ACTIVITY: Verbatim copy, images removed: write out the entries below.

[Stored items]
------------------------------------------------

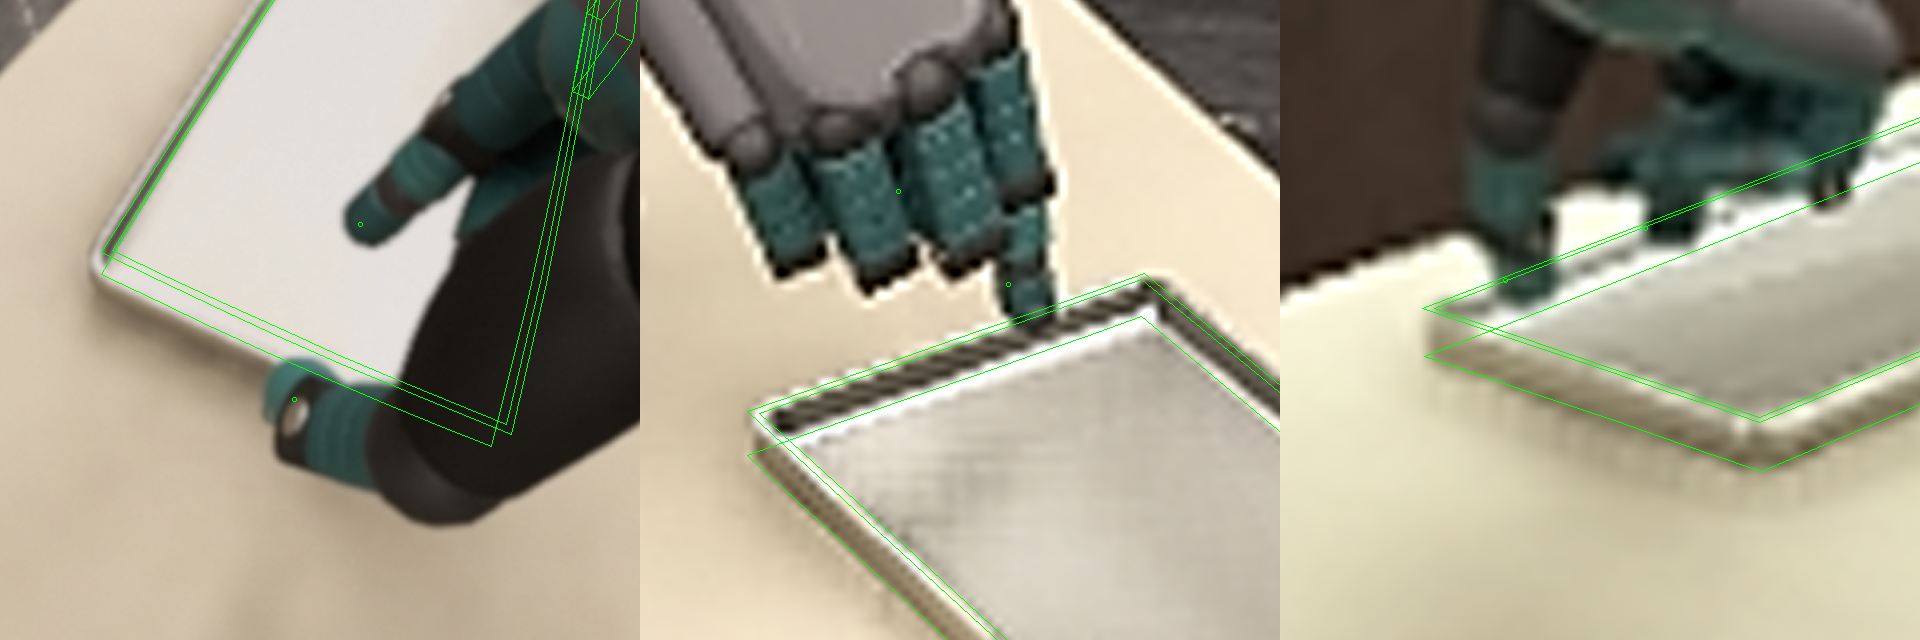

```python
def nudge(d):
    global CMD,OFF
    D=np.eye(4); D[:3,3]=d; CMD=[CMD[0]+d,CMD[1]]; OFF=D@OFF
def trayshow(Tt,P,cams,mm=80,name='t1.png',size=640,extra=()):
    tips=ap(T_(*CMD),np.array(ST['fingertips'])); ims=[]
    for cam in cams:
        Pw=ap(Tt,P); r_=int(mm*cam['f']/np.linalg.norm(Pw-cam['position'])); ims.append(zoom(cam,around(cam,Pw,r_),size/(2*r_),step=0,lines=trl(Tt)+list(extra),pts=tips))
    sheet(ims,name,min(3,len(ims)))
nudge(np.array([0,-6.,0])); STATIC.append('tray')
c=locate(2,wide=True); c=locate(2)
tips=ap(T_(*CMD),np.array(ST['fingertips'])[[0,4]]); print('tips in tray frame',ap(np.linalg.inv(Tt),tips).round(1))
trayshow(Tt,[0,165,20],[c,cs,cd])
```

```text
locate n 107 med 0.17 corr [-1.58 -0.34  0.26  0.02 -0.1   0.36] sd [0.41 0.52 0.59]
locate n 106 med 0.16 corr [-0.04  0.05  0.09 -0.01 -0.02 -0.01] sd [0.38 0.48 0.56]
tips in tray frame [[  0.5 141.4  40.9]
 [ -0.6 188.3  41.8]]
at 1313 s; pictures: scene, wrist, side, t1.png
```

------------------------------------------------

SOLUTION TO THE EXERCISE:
```python
def nudge(d):
    global CMD,OFF
    D=np.eye(4); D[:3,3]=d; CMD=[CMD[0]+d,CMD[1]]; OFF=D@OFF
def trayshow(Tt,P,cams,mm=80,name='t1.png',size=640,extra=()):
    tips=ap(T_(*CMD),np.array(ST['fingertips'])); ims=[]
    for cam in cams:
        Pw=ap(Tt,P); r_=int(mm*cam['f']/np.linalg.norm(Pw-cam['position'])); ims.append(zoom(cam,around(cam,Pw,r_),size/(2*r_),step=0,lines=trl(Tt)+list(extra),pts=tips))
    sheet(ims,name,min(3,len(ims)))
nudge(np.array([0,-6.,0])); STATIC.append('tray')
c=locate(2,wide=True); c=locate(2)
tips=ap(T_(*CMD),np.array(ST['fingertips'])[[0,4]]); print('tips in tray frame',ap(np.linalg.inv(Tt),tips).round(1))
trayshow(Tt,[0,165,20],[c,cs,cd])
```

```text
locate n 107 med 0.17 corr [-1.58 -0.34  0.26  0.02 -0.1   0.36] sd [0.41 0.52 0.59]
locate n 106 med 0.16 corr [-0.04  0.05  0.09 -0.01 -0.02 -0.01] sd [0.38 0.48 0.56]
tips in tray frame [[  0.5 141.4  40.9]
 [ -0.6 188.3  41.8]]
at 1313 s; pictures: scene, wrist, side, t1.png
```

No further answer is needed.